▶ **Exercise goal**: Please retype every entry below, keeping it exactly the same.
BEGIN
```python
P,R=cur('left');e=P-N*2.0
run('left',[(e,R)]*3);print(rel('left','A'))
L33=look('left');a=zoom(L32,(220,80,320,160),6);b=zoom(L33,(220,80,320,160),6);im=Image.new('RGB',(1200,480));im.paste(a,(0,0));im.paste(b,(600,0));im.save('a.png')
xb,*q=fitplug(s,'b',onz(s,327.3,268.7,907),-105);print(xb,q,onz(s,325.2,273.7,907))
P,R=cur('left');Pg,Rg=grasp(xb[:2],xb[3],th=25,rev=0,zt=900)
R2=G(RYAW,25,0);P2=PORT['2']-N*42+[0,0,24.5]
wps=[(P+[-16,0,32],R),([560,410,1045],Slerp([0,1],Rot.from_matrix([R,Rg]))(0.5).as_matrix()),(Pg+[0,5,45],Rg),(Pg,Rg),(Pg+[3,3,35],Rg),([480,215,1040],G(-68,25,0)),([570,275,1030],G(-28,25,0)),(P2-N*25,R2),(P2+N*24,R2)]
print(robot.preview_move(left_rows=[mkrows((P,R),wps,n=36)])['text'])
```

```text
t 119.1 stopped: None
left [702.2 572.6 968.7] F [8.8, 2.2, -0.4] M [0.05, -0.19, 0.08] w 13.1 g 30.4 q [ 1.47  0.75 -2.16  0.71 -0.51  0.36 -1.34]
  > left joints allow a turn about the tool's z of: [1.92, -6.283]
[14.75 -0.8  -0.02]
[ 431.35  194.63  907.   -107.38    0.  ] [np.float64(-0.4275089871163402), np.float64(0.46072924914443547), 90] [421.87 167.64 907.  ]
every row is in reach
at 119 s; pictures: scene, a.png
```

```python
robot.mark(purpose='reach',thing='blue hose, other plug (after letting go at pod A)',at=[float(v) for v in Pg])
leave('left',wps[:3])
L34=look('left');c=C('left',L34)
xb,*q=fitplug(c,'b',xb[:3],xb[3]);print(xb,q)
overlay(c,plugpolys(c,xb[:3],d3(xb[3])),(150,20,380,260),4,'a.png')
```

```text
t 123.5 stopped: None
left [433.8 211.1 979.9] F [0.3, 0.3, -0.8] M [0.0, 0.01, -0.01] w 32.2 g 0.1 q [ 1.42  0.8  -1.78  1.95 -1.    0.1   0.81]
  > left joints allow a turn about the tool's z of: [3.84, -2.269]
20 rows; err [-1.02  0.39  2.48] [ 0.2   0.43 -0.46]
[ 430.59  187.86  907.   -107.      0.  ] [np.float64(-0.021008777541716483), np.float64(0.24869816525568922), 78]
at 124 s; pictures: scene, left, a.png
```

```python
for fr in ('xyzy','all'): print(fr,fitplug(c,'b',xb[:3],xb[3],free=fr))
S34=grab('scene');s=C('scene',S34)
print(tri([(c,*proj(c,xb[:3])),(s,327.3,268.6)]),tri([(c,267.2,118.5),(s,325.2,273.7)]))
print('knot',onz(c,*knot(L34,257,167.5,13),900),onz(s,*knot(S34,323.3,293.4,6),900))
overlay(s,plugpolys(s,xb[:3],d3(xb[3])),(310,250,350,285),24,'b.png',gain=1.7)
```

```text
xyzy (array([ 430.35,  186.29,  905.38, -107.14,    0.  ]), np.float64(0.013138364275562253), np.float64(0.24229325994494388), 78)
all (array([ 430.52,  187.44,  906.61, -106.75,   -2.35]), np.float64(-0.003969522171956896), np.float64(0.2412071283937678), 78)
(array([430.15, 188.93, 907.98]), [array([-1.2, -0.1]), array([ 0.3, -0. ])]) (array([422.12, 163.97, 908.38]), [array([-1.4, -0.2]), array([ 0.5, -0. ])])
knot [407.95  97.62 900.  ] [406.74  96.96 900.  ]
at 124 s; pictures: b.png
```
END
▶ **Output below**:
```python
P,R=cur('left');e=P-N*2.0
run('left',[(e,R)]*3);print(rel('left','A'))
L33=look('left');a=zoom(L32,(220,80,320,160),6);b=zoom(L33,(220,80,320,160),6);im=Image.new('RGB',(1200,480));im.paste(a,(0,0));im.paste(b,(600,0));im.save('a.png')
xb,*q=fitplug(s,'b',onz(s,327.3,268.7,907),-105);print(xb,q,onz(s,325.2,273.7,907))
P,R=cur('left');Pg,Rg=grasp(xb[:2],xb[3],th=25,rev=0,zt=900)
R2=G(RYAW,25,0);P2=PORT['2']-N*42+[0,0,24.5]
wps=[(P+[-16,0,32],R),([560,410,1045],Slerp([0,1],Rot.from_matrix([R,Rg]))(0.5).as_matrix()),(Pg+[0,5,45],Rg),(Pg,Rg),(Pg+[3,3,35],Rg),([480,215,1040],G(-68,25,0)),([570,275,1030],G(-28,25,0)),(P2-N*25,R2),(P2+N*24,R2)]
print(robot.preview_move(left_rows=[mkrows((P,R),wps,n=36)])['text'])
```

```text
t 119.1 stopped: None
left [702.2 572.6 968.7] F [8.8, 2.2, -0.4] M [0.05, -0.19, 0.08] w 13.1 g 30.4 q [ 1.47  0.75 -2.16  0.71 -0.51  0.36 -1.34]
  > left joints allow a turn about the tool's z of: [1.92, -6.283]
[14.75 -0.8  -0.02]
[ 431.35  194.63  907.   -107.38    0.  ] [np.float64(-0.4275089871163402), np.float64(0.46072924914443547), 90] [421.87 167.64 907.  ]
every row is in reach
at 119 s; pictures: scene, a.png
```

```python
robot.mark(purpose='reach',thing='blue hose, other plug (after letting go at pod A)',at=[float(v) for v in Pg])
leave('left',wps[:3])
L34=look('left');c=C('left',L34)
xb,*q=fitplug(c,'b',xb[:3],xb[3]);print(xb,q)
overlay(c,plugpolys(c,xb[:3],d3(xb[3])),(150,20,380,260),4,'a.png')
```

```text
t 123.5 stopped: None
left [433.8 211.1 979.9] F [0.3, 0.3, -0.8] M [0.0, 0.01, -0.01] w 32.2 g 0.1 q [ 1.42  0.8  -1.78  1.95 -1.    0.1   0.81]
  > left joints allow a turn about the tool's z of: [3.84, -2.269]
20 rows; err [-1.02  0.39  2.48] [ 0.2   0.43 -0.46]
[ 430.59  187.86  907.   -107.      0.  ] [np.float64(-0.021008777541716483), np.float64(0.24869816525568922), 78]
at 124 s; pictures: scene, left, a.png
```

```python
for fr in ('xyzy','all'): print(fr,fitplug(c,'b',xb[:3],xb[3],free=fr))
S34=grab('scene');s=C('scene',S34)
print(tri([(c,*proj(c,xb[:3])),(s,327.3,268.6)]),tri([(c,267.2,118.5),(s,325.2,273.7)]))
print('knot',onz(c,*knot(L34,257,167.5,13),900),onz(s,*knot(S34,323.3,293.4,6),900))
overlay(s,plugpolys(s,xb[:3],d3(xb[3])),(310,250,350,285),24,'b.png',gain=1.7)
```

```text
xyzy (array([ 430.35,  186.29,  905.38, -107.14,    0.  ]), np.float64(0.013138364275562253), np.float64(0.24229325994494388), 78)
all (array([ 430.52,  187.44,  906.61, -106.75,   -2.35]), np.float64(-0.003969522171956896), np.float64(0.2412071283937678), 78)
(array([430.15, 188.93, 907.98]), [array([-1.2, -0.1]), array([ 0.3, -0. ])]) (array([422.12, 163.97, 908.38]), [array([-1.4, -0.2]), array([ 0.5, -0. ])])
knot [407.95  97.62 900.  ] [406.74  96.96 900.  ]
at 124 s; pictures: b.png
```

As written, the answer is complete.